Per chi si crede perfetto la predica finisce qui e la parola di Gesù non ha niente da dirci. In realtà però il nostro primo compito è sempre quello di riconoscere con onestà e sincerità i nostri errori e le mancanze personali, quelle che ci permettono di incontrare e fare esperienza del perdono di Dio. Se uno non si sente amato e perdonato almeno una volta come può pretendere di perdonare fino a settanta volte sette? Il gioco del ricambiare qui potrebbe essere misurato proprio su questa misura. Gesù ci chiede di essere pronti a perdonare così tante volte perché lui, che ci conosce bene nel profondo, sa che in effetti noi siamo già stati perdonati in una simile misura; anzi secondo la parabola addirittura molto ma molto di più di quanto siamo chiamati a concedere ai nostri fratelli. Il nostro attuale modo di pensare, il cosiddetto buon senso comune della nostra società, tutto imperniata sui diritti e sulla nostra assoluta libertà personale, tende a convincerci che noi abbiamo sempre ragione, che noi siamo le persone più buone e giuste, perché facciamo parte della parte migliore della nazione e abbiamo anzi il dovere di insegnare agli altri a comportarsi bene e a pensare e agire in modo giusto e politicamente corretto secondo le scelte dei maestri del pensiero moderno.
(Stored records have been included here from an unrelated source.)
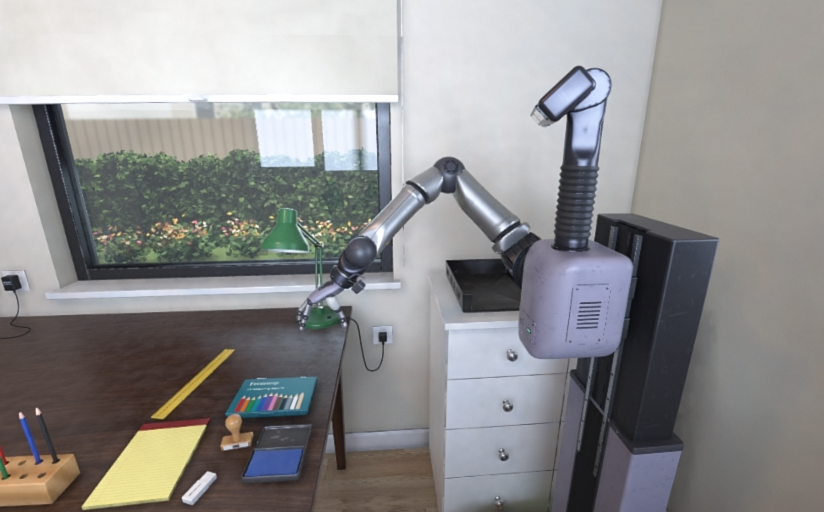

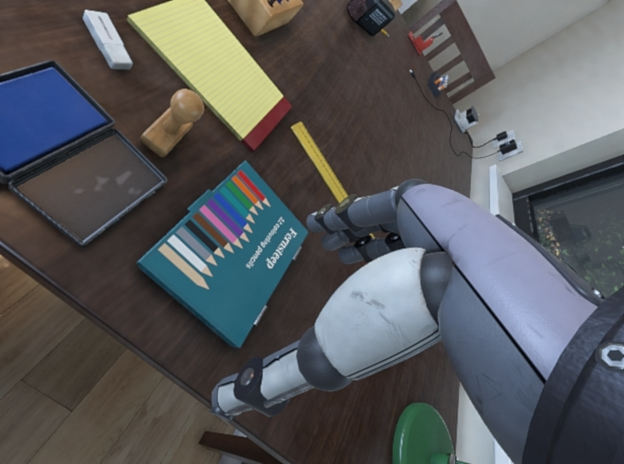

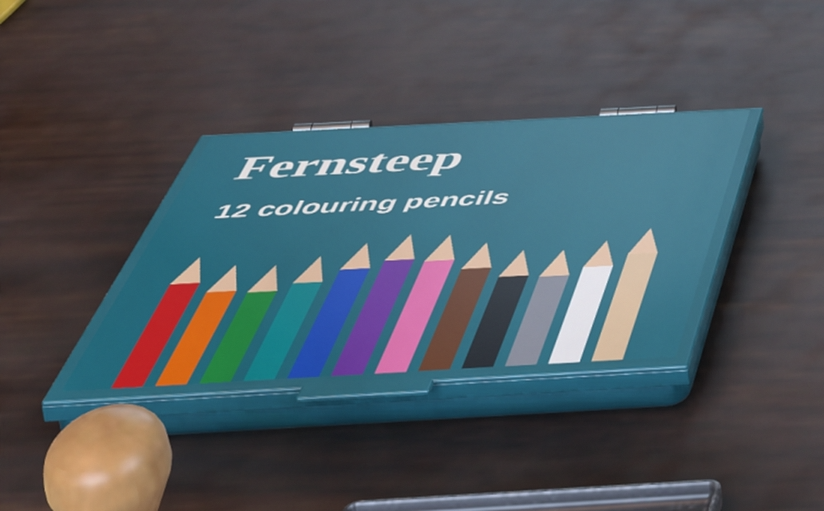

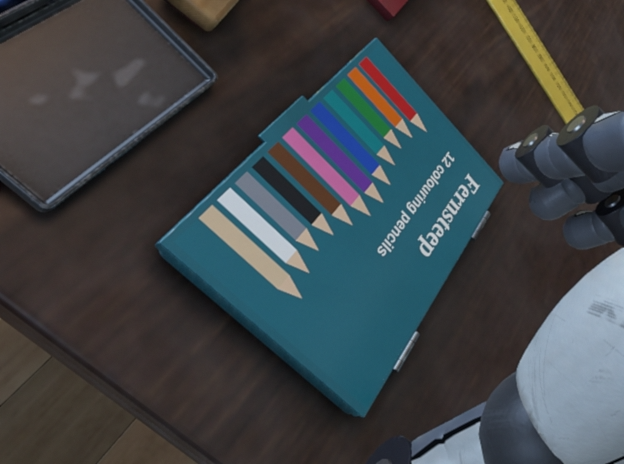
Non dico certo che sia necessario giungere alle auto fustigazioni o a certe manifestazioni, ormai folcloristiche, di processioni penitenziali, ma una buona dose di realismo e autoconsapevolezza dei propri limiti e dell’egoismo che guidano le nostre scelte e azioni, credo sia davvero necessaria a tutti noi.

I racconti di gesta scriteriate, che causano poi incidenti, sofferenze e morte, sempre presenti su tutti i mezzi di comunicazione ogni giorno, forse ci convincono che noi così pazzi e scatenati non lo siamo. Per fortuna!!! Ma ugualmente è necessario fermarci un po’ di più in silenzio e preghiera per riuscire a guardarci dentro, pronti a riconoscere il bisogno di amore e perdono, sempre esaudito poi dal nostro Padre celeste, per riuscire ad imitarlo e a ricambiare lo stesso dono d’amore e perdono verso tutti i nostri fratelli.